Un punto fondamentale, quindi, raccomanda il Fondo monetario internazionale, è reinvestire i ricavi delle tasse sul carbonio – che potrebbero arrivare fino all’1,5% del Pil per i paesi del G20 – in misure per alleviare i disagi dei soggetti più immediatamente colpiti da una rivoluzione fiscale di così vasta portata (famiglie a basso reddito, pendolari, lavoratori delle industrie minerarie, eccetera).
In altre parole: è indispensabile collegare una carbon tax globale con una serie di politiche per tutelare le fasce più deboli della popolazione e del tessuto industriale dalla crescita dei costi energetici, attraverso una redistribuzione del gettito fiscale aggiuntivo – sotto forma di riduzione delle bollette ad esempio – oppure con un contemporaneo taglio di altre tasse.
Inoltre, si dovranno destinare più risorse agli investimenti in fonti rinnovabili, efficienza energetica, riqualificazione edilizia, trasporti elettrici e così via.
Anche un sistema per lo scambio delle quote di emissione, come l’ETS europeo (Emissions Trading Scheme) potrebbe funzionare con efficacia, si legge poi nel rapporto del Fondo monetario internazionale, ma solo se applicato a tutti i settori economici e con un prezzo sufficientemente alto della CO2.

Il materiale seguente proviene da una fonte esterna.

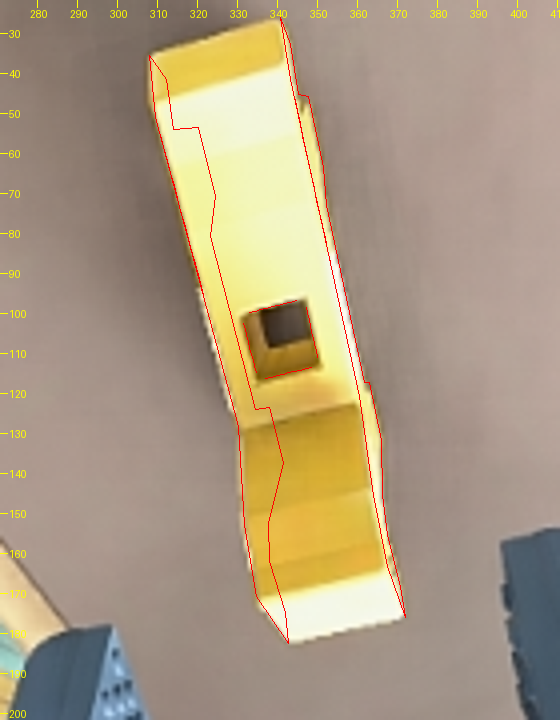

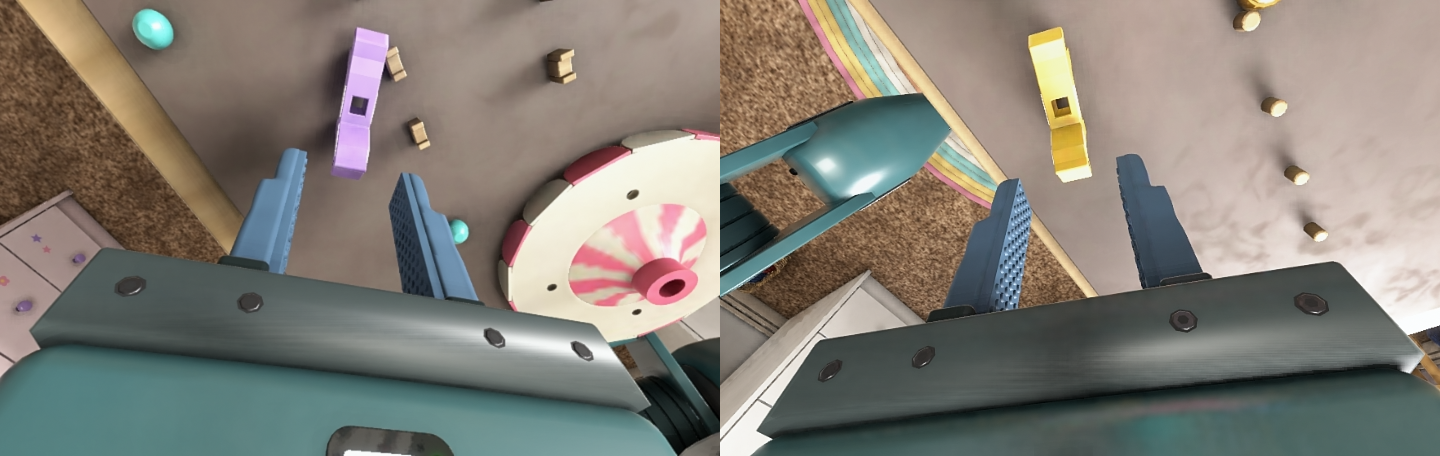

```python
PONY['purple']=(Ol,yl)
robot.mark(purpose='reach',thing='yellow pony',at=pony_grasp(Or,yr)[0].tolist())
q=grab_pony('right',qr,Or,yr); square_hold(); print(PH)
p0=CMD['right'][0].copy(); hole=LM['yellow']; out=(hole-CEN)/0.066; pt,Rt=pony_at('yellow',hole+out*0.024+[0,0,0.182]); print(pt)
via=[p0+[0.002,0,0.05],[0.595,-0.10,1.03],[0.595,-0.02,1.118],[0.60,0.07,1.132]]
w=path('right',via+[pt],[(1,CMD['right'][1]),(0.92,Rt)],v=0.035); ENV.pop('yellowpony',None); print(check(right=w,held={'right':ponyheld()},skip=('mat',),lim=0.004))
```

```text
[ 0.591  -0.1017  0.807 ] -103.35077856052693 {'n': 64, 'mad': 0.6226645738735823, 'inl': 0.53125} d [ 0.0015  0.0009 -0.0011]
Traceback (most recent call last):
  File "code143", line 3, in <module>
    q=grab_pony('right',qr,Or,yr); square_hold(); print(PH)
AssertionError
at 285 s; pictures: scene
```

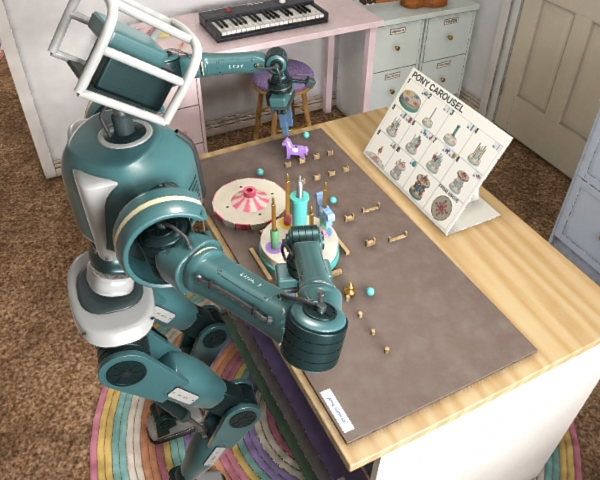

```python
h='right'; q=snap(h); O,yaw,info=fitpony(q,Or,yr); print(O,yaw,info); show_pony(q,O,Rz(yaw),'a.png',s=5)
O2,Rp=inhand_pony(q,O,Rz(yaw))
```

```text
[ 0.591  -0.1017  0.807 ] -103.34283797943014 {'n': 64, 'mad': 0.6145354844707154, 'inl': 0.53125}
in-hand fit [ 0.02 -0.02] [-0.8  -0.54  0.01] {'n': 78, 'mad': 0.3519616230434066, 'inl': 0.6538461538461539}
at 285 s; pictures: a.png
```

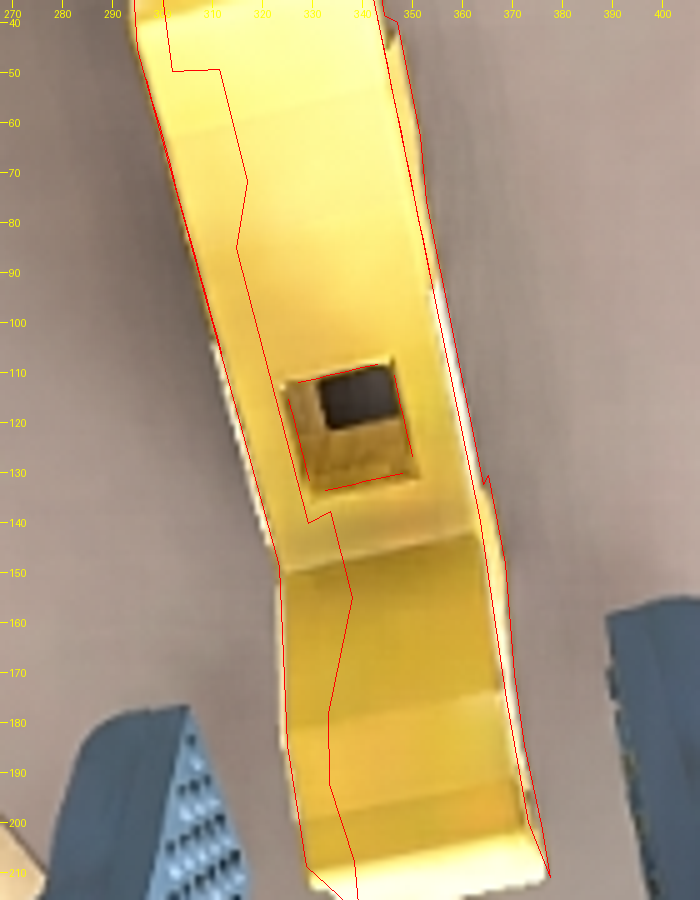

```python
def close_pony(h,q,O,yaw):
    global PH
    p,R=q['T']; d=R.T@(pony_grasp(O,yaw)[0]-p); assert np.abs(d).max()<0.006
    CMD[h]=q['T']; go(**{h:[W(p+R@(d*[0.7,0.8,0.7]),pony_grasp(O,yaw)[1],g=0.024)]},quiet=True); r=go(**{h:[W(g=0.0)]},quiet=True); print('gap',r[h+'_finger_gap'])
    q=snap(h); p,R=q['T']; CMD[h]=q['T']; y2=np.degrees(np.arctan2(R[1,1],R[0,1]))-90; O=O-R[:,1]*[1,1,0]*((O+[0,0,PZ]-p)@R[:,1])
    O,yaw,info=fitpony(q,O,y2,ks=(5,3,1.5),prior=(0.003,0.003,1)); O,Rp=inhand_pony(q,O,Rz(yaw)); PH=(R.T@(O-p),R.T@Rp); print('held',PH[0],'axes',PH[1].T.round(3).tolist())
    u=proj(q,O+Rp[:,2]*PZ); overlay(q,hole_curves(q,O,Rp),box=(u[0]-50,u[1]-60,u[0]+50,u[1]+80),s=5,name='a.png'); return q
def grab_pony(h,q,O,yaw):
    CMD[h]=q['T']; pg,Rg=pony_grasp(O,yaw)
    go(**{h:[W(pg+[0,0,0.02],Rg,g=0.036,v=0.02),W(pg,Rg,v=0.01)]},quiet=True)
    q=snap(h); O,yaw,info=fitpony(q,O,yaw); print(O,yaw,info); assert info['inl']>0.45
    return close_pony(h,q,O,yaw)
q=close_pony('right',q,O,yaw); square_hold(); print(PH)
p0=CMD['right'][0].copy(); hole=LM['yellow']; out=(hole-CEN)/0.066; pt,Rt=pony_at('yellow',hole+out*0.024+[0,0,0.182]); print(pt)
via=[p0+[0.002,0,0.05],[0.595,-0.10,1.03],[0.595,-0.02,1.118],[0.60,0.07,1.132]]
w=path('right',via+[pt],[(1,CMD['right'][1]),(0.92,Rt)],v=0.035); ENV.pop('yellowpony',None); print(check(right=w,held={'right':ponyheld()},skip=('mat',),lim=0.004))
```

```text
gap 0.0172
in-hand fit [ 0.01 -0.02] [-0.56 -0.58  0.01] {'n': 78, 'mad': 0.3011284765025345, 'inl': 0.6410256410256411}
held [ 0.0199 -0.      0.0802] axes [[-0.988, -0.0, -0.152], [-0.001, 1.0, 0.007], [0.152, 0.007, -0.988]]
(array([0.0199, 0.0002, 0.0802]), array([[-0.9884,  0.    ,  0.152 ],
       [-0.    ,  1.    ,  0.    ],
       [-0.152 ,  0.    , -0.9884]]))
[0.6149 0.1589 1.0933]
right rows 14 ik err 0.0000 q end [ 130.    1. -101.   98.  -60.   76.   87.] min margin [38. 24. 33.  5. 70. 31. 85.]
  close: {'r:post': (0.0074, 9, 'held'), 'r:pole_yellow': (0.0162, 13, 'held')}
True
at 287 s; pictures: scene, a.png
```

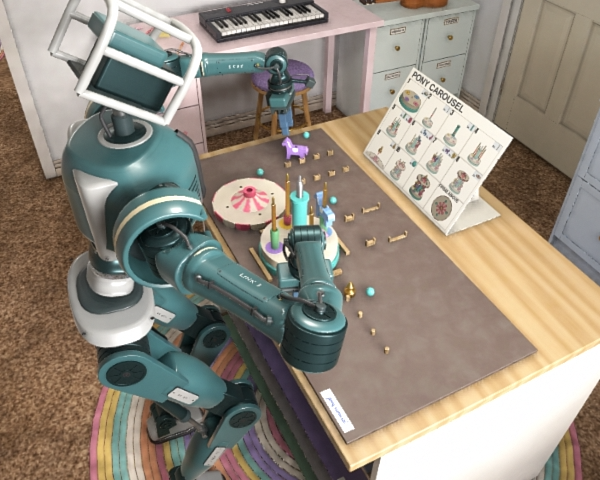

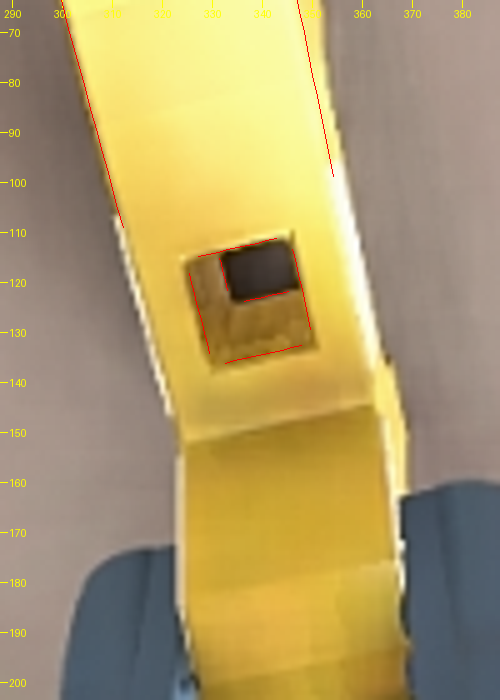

Cosa che invece non è avvenuta negli anni passati sull’ETS europeo, a causa di un surplus invenduto/inutilizzato di quote che ha fatto crollare il costo della tonnellata di CO2 sul mercato.
Tra gli altri sistemi di carbon pricing citati dallo studio, ci sono quelli basati su schemi “feebates” (fees and rebates), cioè premi e penalità (tasse e sconti) sui prodotti energetici in base al loro livello di emissioni inquinanti, sopra/sotto una certa soglia “base” di riferimento.